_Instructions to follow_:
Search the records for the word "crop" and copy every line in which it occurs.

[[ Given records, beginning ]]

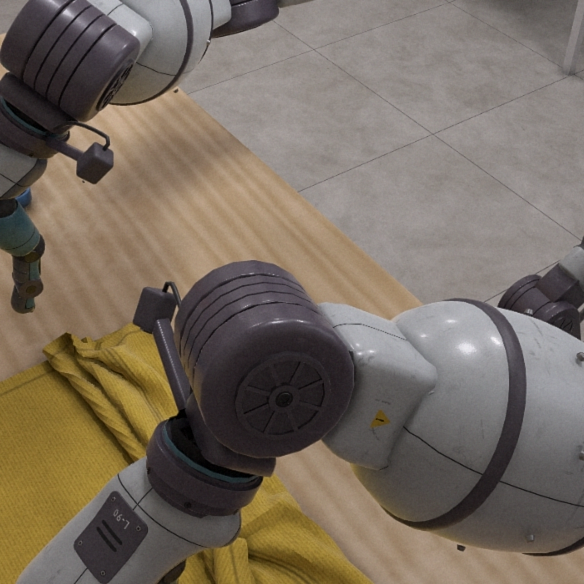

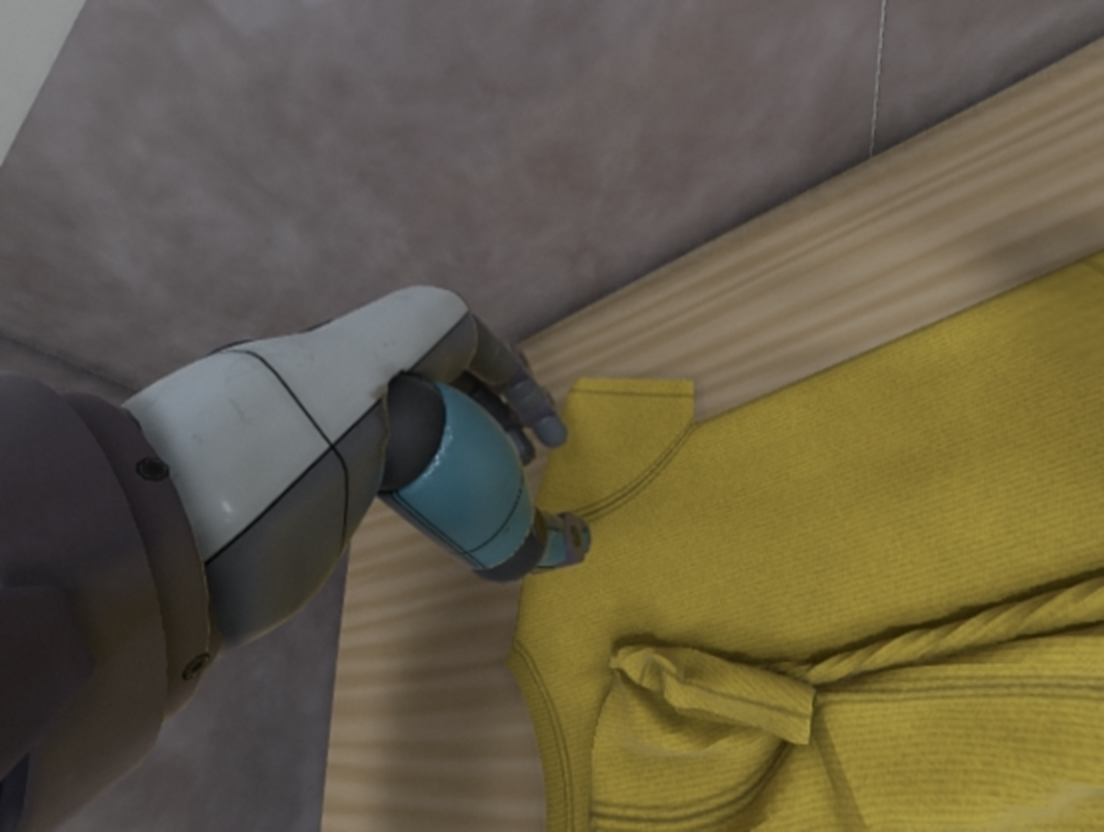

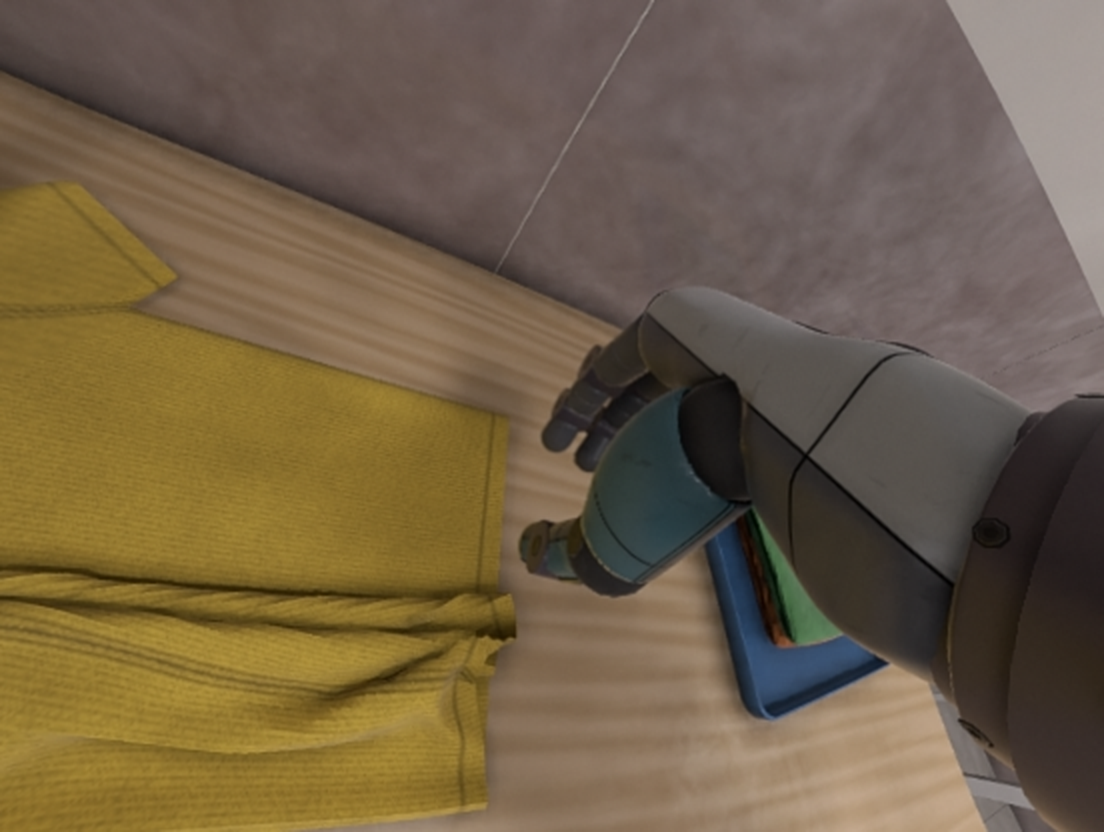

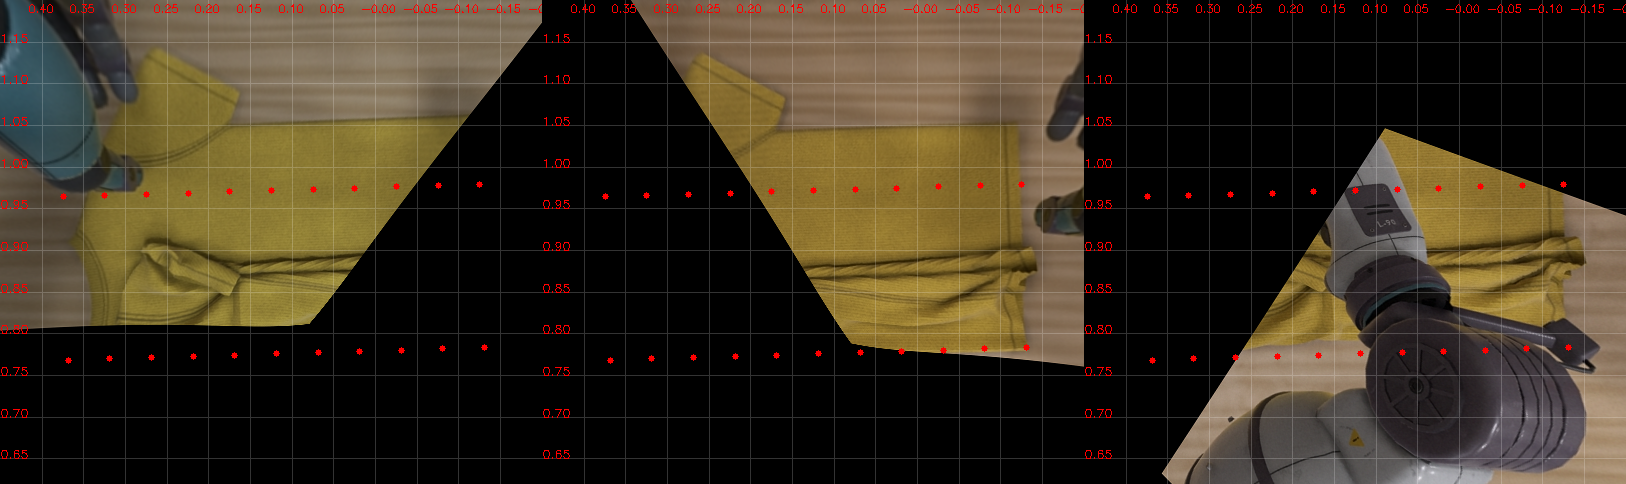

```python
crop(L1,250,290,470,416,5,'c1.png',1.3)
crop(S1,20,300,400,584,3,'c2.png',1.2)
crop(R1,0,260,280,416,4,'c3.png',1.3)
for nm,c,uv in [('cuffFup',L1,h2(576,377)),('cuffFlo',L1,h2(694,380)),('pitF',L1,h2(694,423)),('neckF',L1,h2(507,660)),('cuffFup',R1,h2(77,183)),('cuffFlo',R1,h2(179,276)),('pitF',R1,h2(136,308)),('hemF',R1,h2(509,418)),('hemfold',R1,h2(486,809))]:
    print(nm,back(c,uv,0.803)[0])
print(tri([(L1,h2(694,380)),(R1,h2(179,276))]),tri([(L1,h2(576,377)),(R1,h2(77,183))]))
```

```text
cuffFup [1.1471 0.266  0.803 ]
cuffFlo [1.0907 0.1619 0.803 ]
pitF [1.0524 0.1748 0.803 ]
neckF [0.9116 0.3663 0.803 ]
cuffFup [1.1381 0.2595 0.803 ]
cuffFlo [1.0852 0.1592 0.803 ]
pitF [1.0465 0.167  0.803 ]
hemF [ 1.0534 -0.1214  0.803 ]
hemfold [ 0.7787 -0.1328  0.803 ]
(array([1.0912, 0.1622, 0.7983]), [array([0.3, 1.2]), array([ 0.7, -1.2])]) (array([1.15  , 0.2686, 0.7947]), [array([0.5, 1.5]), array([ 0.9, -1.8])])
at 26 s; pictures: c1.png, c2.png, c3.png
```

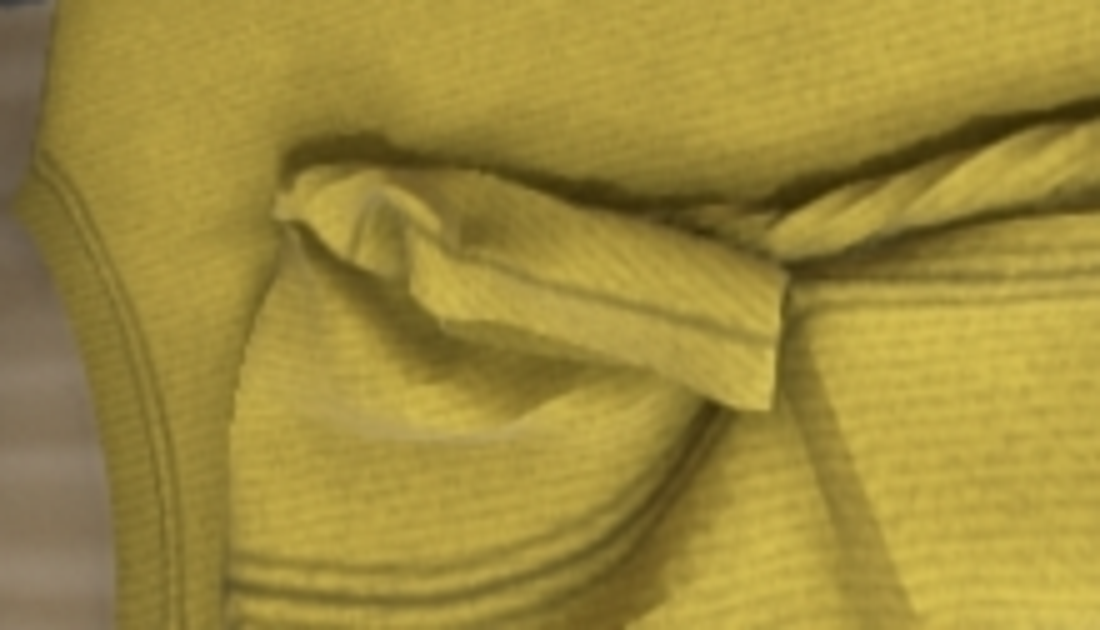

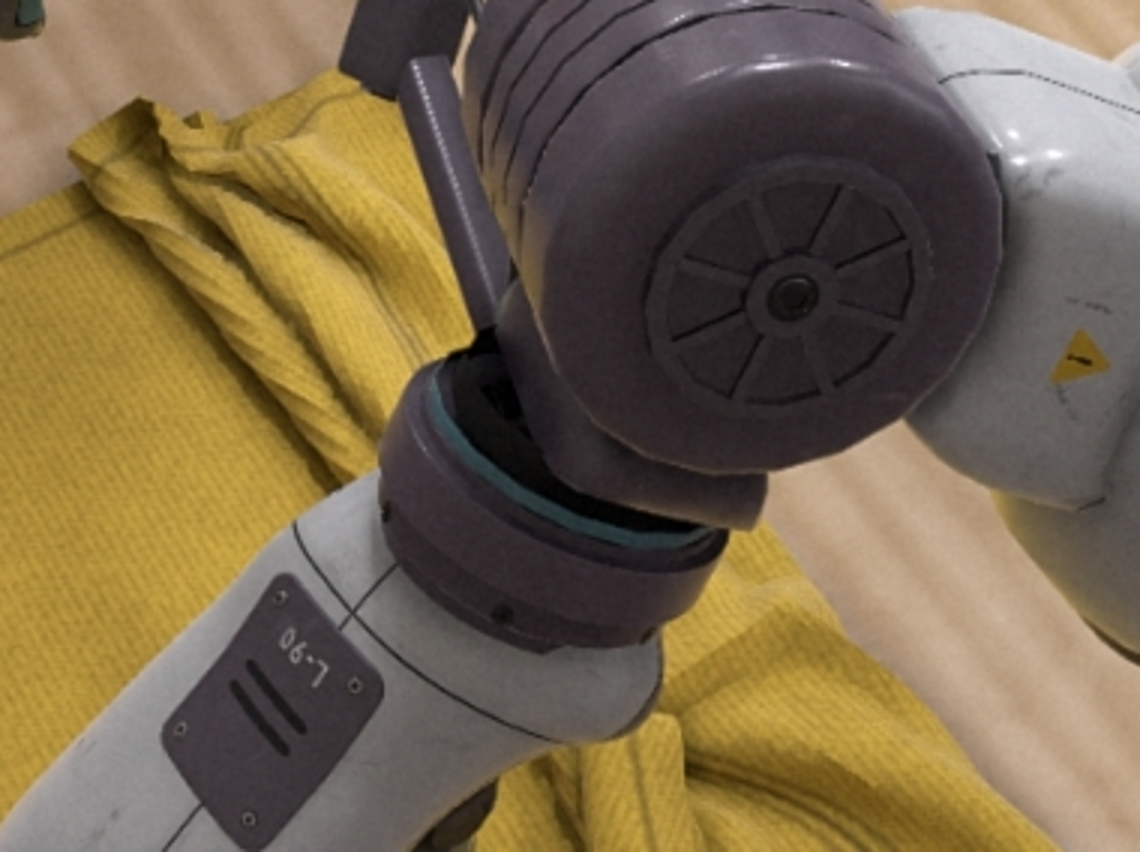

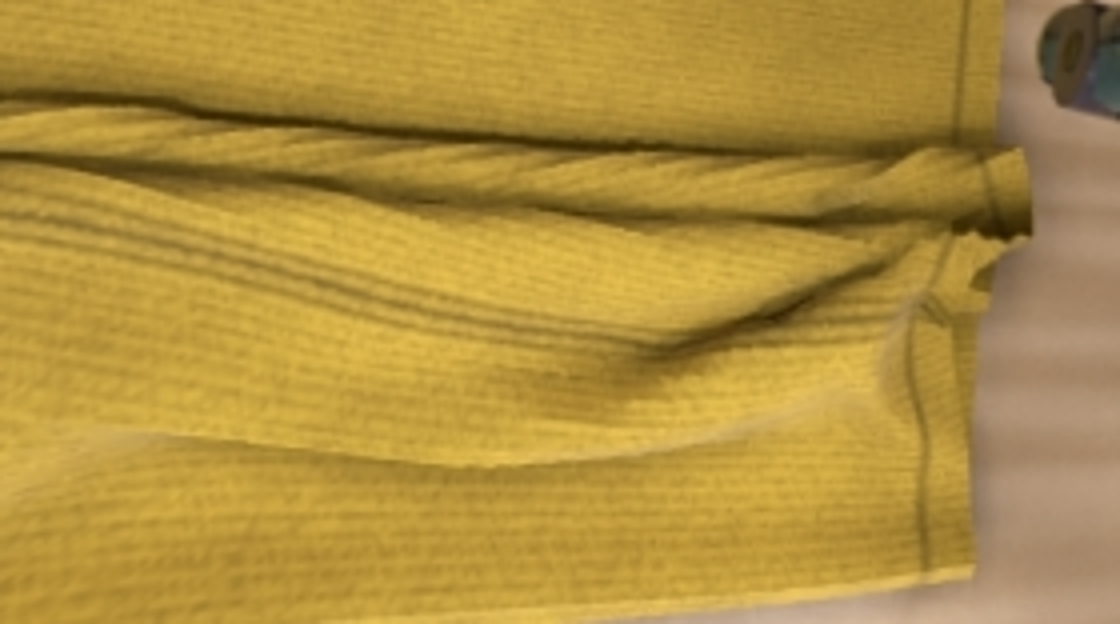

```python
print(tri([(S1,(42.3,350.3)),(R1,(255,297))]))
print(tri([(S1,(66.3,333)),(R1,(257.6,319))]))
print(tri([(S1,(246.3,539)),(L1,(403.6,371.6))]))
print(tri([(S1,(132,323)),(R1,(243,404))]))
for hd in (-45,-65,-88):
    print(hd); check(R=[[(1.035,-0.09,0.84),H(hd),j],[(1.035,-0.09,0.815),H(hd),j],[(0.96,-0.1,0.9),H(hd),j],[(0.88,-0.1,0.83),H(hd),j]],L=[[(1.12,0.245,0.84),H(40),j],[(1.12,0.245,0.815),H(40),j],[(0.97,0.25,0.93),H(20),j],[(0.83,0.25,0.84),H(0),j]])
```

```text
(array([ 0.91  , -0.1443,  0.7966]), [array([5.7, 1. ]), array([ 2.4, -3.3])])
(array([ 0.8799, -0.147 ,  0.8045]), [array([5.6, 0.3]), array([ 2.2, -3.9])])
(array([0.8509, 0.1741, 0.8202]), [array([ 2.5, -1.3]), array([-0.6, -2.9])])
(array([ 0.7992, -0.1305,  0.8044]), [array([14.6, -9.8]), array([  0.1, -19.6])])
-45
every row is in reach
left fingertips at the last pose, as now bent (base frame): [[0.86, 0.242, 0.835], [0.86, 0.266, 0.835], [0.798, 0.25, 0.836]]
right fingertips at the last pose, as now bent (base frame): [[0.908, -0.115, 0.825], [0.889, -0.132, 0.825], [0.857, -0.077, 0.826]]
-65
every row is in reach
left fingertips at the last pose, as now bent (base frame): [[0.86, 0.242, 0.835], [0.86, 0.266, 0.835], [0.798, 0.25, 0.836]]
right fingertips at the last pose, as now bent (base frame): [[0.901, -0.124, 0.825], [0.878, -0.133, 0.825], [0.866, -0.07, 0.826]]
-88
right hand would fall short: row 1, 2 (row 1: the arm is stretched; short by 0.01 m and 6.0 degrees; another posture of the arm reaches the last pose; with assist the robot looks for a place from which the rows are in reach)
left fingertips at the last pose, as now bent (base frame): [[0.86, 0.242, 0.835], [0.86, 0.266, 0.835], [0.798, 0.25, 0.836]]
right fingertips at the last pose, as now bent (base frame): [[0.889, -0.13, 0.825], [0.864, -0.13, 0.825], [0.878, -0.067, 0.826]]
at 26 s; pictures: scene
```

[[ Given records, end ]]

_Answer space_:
crop(L1,250,290,470,416,5,'c1.png',1.3)
crop(S1,20,300,400,584,3,'c2.png',1.2)
crop(R1,0,260,280,416,4,'c3.png',1.3)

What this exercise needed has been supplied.